Pada acara penandatanganan Memorandum of Understanding (MoU) Kerja Sama Jaminan Produk Halalendiri, pendiri ESQ Corp, Ary Ginanjar Agustian mengatakan, keberhasilan BPJPH dalam memperkuat ekosistem halal nasional perlu dipertahankan melalui kepemimpinan yang kuat, budaya organisasi yang sehat, serta pengelolaan talenta yang tepat.
"Tentu keberhasilan tersebut harus dipertahankan dengan leadership yang sangat baik, corporate culture yang kuat, dan manajemen talenta yang presisi sehingga pencapaiannya terus meningkat dan menjadi salah satu faktor unggulan dalam mendorong target pertumbuhan ekonomi nasional sebesar 8 persen," kata Ary di Kantor Badan Penyelenggara Jaminan Produk Halal (BPJPH), Jakarta pada Kamis (18/6).
Ia berharap, BPJPH terus menjaga semangat dan komitmen dalam menjalankan tugasnya serta memiliki visi besar untuk masa depan Indonesia.
"Ke depan, BPJPH harus terus semangat, sungguh-sungguh, dan memiliki misi yang kuat untuk menjadikan BPJPH sebagai lokomotif menuju Indonesia Emas 2045," ujarnya.
Lebih lanjut, ia turut menyampaikan apresiasi Presiden Prabowo Subianto atas komitmen memperkuat ekosistem halal nasional melalui SEHATI.
"Saya mengapresiasi Bapak Presiden Prabowo yang memberikan satu juta sertifikat halal gratis untuk pengusaha UMK. Ini merupakan pencapaian yang luar biasa. Kita juga patut bersyukur karena halal value chain telah memberikan kontribusi hingga 27 persen terhadap Produk Domestik Bruto nasional. Ini adalah capaian yang perlu kita apresiasi bersama," ujar Ary.
Dalam sambutannya, Kepala BPJPH Ahmad Haikal Hasan menegaskan bahwa halal kini telah menjadi instrumen strategis dalam mendorong pertumbuhan ekonomi nasional.

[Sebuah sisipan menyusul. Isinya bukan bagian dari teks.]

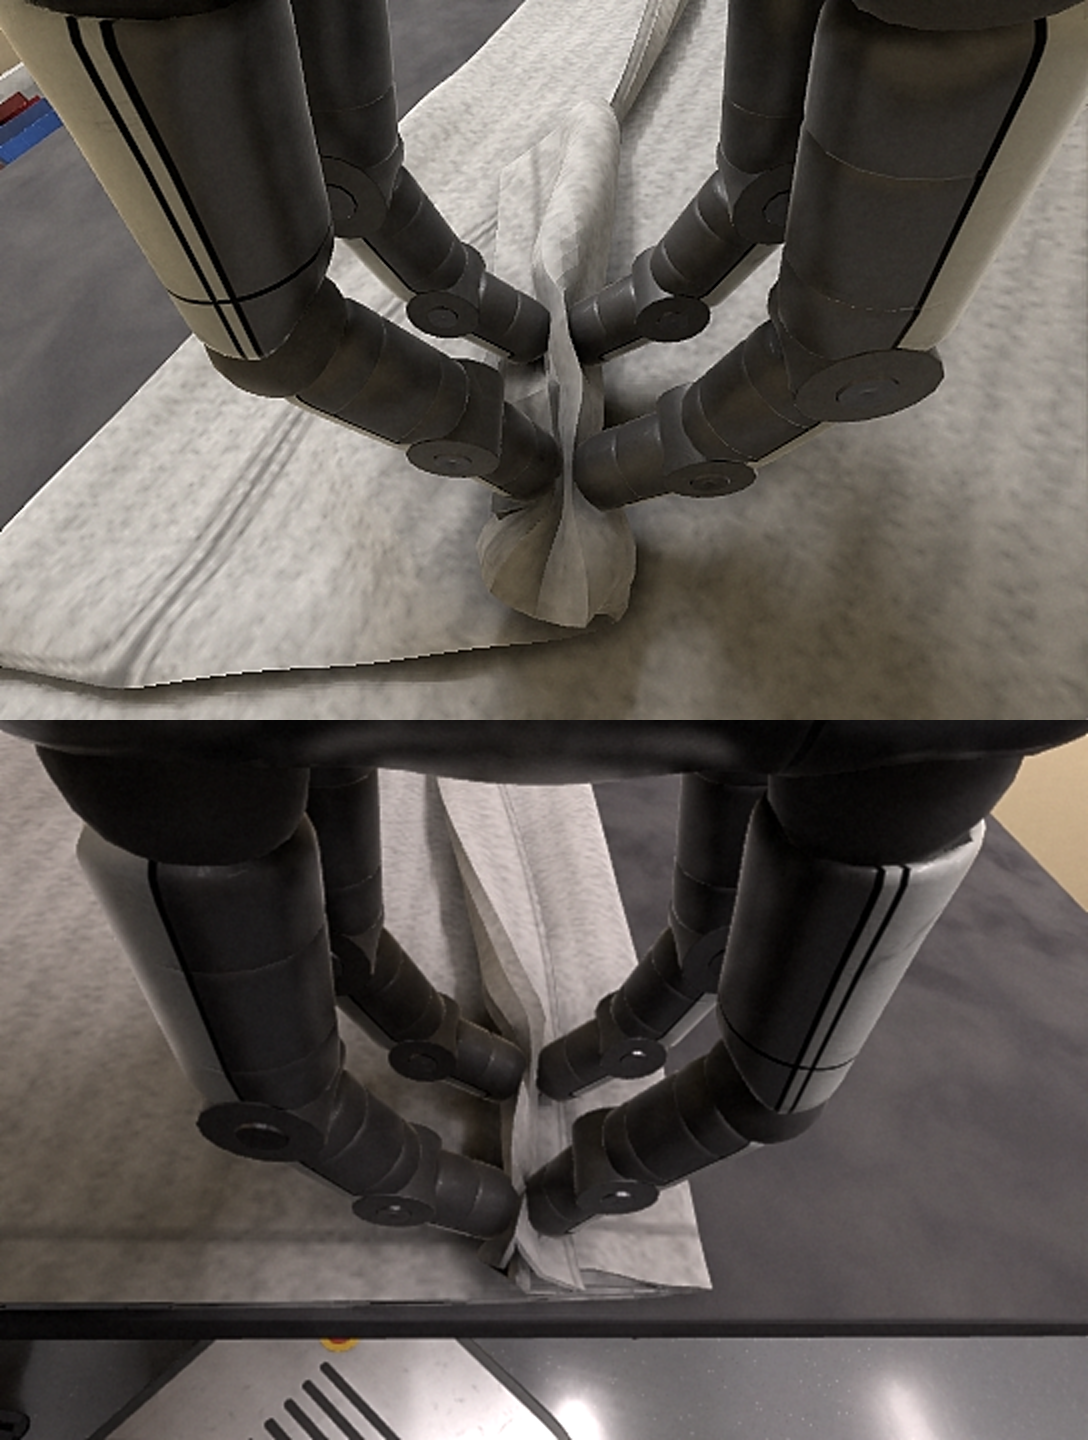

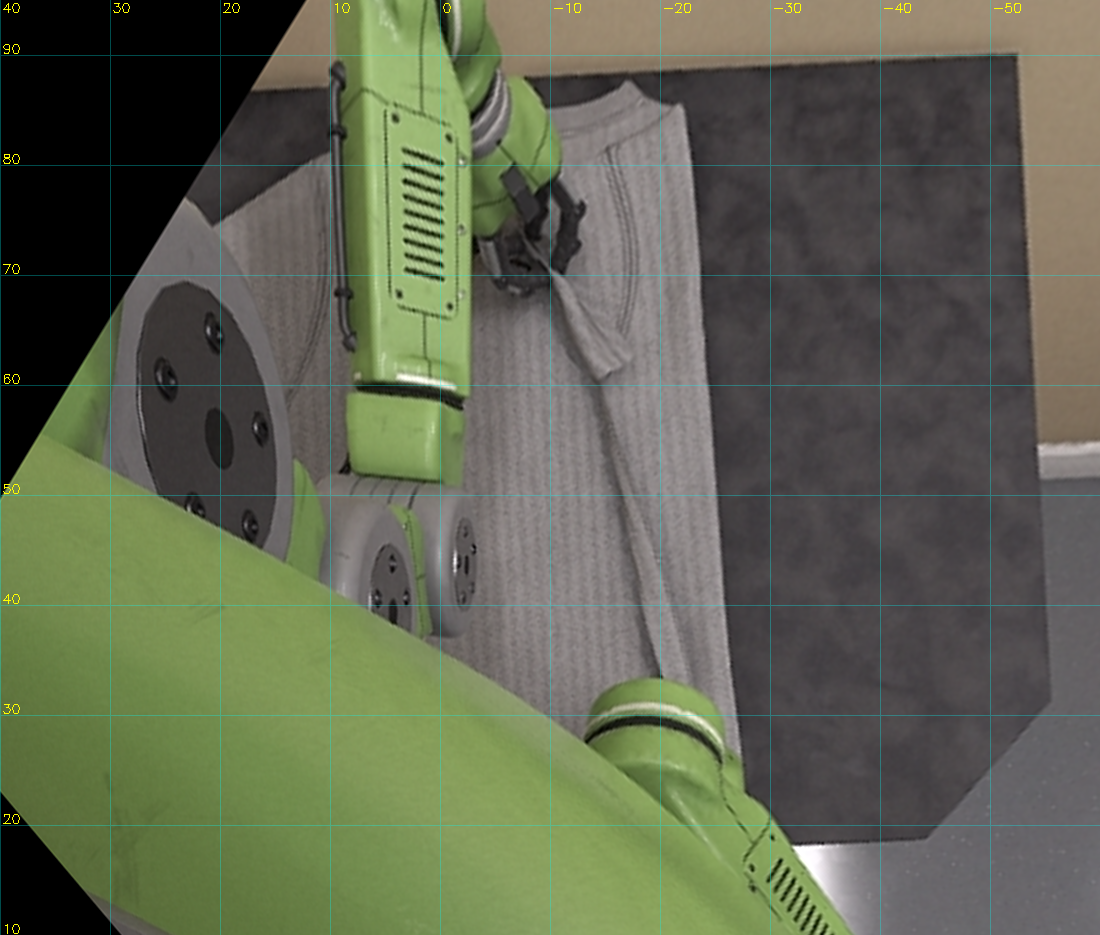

Ia menjelaskan, halal berfungsi sebagai mesin pendorong pertumbuhan ekonomi melalui penguatan daya saing produk, perluasan akses pasar, serta peningkatan kepercayaan konsumen di tingkat nasional maupun global.
"Kontribusi industri halal terhadap perekonomian nasional sangat besar 27 persen bagi PDB nasional. Ini menunjukkan bahwa halal bukan hanya urusan sertifikasi, tetapi juga menjadi bagian penting dalam pembangunan ekonomi Indonesia," ujar Haikal.
Saat ini, berbagai negara maju telah memiliki perspektif positif terhadap industri halal. Amerika Serikat memandang halal sebagai simbol kesehatan, sementara Korea Selatan menilai halal sebagai standar kebersihan berlapis, China melihat halal sebagai peluang ekonomi, dan Inggris mengaitkannya dengan keberlanjutan lingkungan.